Добавить в цитаты Настройки чтения

Страница 91 из 146

— То есть на каждый летящий снаряд приходится выпускать ракету? — не унимался Петрович.

— Да, разумеется. Но у нас этих умных ракет предостаточно. Наша маленькая страна, в которую бабуля всё никак не хочет переселяться, со всех сторон окружена дикарями. Но это не мешает ей процветать. Несмотря на постоянные обстрелы и неистовое желание отсталой части мира сбросить нас в море.

— Мы, например, этого совершенно не желаем, — примирительным тоном ответила Якову Мария.

— А я и не обвиняю вас. Но я же выражаюсь образно: есть, есть прекрасный, совершенный, имеющий будущее и обласканный Всевышним новый человеческий мир. Израиль — лишь его малая, но очень важная часть. А есть, простите, мировая помойка. На которую можно было бы закрыть глаза, плюнуть — если бы не исходящее из её недр перманентное желание этот наш лучший мир изгадить и уничтожить. А нанести ущерб в подобной схватке можно только грубой силой, физической агрессией — все остальные-то карты ведь теперь у нас! И военная, к слову, карта — у нас тоже. Вот почему я терпеть не могу эти брутальные майские празднования в Московии. Припёрся сюда лишь из-за уважения к бабушкиным сединам.

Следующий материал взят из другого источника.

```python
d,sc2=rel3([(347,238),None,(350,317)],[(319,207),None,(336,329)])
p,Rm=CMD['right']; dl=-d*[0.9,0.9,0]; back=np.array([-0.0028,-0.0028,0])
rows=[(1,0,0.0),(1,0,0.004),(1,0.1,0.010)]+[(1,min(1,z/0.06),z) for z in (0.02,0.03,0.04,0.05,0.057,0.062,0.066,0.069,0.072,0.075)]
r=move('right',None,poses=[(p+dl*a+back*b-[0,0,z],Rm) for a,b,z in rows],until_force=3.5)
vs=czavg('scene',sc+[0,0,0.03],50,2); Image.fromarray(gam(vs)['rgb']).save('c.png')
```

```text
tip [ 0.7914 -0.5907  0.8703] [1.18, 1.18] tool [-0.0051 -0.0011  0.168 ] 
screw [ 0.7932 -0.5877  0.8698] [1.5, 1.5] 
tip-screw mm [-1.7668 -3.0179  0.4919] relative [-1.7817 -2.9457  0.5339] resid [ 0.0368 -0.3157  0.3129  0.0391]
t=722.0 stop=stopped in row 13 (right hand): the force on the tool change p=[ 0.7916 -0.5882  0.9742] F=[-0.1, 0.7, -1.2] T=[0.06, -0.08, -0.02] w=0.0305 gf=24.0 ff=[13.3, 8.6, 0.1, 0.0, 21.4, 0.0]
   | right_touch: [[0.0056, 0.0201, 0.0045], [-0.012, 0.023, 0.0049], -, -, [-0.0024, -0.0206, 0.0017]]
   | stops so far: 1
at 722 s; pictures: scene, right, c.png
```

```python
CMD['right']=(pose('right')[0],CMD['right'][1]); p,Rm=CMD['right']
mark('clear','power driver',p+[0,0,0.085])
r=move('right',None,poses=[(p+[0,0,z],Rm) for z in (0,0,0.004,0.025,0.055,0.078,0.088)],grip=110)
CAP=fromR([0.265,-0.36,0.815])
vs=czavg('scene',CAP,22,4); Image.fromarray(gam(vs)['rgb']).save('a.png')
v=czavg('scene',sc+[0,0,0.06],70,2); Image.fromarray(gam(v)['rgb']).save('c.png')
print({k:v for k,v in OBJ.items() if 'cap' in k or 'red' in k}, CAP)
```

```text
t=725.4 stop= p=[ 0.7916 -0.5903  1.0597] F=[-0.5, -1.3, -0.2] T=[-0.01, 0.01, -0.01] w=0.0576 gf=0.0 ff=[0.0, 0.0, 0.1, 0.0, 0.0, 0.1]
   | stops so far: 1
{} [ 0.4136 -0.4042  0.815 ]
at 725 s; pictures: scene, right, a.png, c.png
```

Яков закончил свою речь эффектным театральным поклоном в сторону старушек. Бабушка Мария Вениаминовна, не проронив ни слова, взглянула на него своими чёрными грустными глазами, а её подруга непонимающе покачала головой. Разговор оборвался, и в небольшом пространстве возле скамейки под зацветающей яблоней воцарилась тишина. Вокруг же продолжала шуметь и многоголосо переговариваться пёстрая праздничная толпа, со стороны площади, с эстрады, доносились звуки «Синего платочка», а где-то рядом за театральным фонтаном играл аккордеон.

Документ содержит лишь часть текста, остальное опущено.